Happy Monday Morning!
It’s a big week for central bank watchers and debt holders alike. The CPI report for the month of April drops tomorrow, it’s the last CPI before the Bank of Canada meets on June 05. Markets are currently pricing in just shy of 50% odds that Tiff cuts in June. It’s a coin toss, but either way Tiff will have a difficult decision to make.
Highly levered households are in desperate need of a rate cut but it looks increasingly likely our neighbours to the south aren’t moving to cut rates anytime soon. So will the Canadian dollar be the sacrificial lamb? It’s already down nearly 3% against the dollar this year.
"As a rule of thumb, a 10% fall in the loonie would boost core goods prices by 2.5%," noted Olivia Cross, economist at Capital Economics. Further noting that core goods make up about 30% of the Canadian CPI basket.
The interest rate gap has stayed within 100 basis points since the global financial crisis of 2008-09. Still, that level may not be a binding constraint if the Canadian outlook deteriorates over the second half of 2024, notes Robert Both, a senior macro strategist at TD Securities.
Suffice to say there’s a lot riding on this CPI print on Tuesday. Many sellers we chat with today are holding their breath, delaying price cuts in hopes that this summer will bring rate cuts and renewed optimism for the housing market. After all, housing slumps are always short lived in Canada, right?
As my friend Ben Rabidoux notes, this is already a historic housing downturn in Canada. Unless you live in Calgary.

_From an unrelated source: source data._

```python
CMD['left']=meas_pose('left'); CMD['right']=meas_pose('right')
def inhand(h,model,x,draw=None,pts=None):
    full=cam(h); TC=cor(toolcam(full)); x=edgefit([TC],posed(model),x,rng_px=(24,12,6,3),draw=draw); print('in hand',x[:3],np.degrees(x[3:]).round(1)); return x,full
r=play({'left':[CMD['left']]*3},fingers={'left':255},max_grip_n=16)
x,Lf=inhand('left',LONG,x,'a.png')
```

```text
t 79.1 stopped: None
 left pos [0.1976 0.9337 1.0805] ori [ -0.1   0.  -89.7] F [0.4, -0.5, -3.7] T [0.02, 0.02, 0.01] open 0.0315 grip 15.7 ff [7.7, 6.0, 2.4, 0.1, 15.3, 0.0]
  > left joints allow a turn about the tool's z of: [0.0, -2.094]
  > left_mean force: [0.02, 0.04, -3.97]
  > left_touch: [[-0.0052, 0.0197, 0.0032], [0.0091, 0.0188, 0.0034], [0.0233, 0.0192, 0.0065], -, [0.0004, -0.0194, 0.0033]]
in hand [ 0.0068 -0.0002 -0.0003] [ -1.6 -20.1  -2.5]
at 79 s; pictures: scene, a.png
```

Memories are short. Calgary real estate prices went nowhere for more than a decade. Funny story, the first investment property I ever bought in Calgary was a detached house in the inner city. I bought it for $420,000 in 2019, which was the same price the previous owner had paid back in 2007. Twelve years of dead money!
Think that can’t happen in Vancouver and Toronto? It did in the 1990’s. A lost decade. In fact, adjusted for inflation, it took 22 years for Toronto real estate prices to recover in REAL terms after it peaked in 1989.
In Vancouver some segments are already enduring their own version of a lost decade. Detached houses on the west side of Vancouver peaked in 2016 and have bounced around since, ultimately no higher today than they were eight years ago.
The same story is playing out for condos downtown. They peaked in 2018 and have moved sideways for six years.
It’s rather interesting to see prime real estate in the heart of the city stagnate. Meanwhile, houses in Surrey, Langley, and Abbotsford have more than doubled since 2016, and i’m told they’re going higher once Macklem starts cutting.
If history is any guide, trees don’t grow to the sky and eventually other segments of the market will succumb to gravity too.
Suburban houses peaked in 2022 and have yet to fully recover. Remember, even a 100bps of rate cuts from the BoC brings the typical variable rate mortgage into the low 5’s which is exactly where fixed rates sit today. Will that be enough to avoid years of stagnation?
For many housing speculators a lost decade would be devastating, but on the flip side it would slowly allow incomes to catch up and housing affordability to gradually improve.
When you frame it that way, a lost decade doesn’t seem so bad.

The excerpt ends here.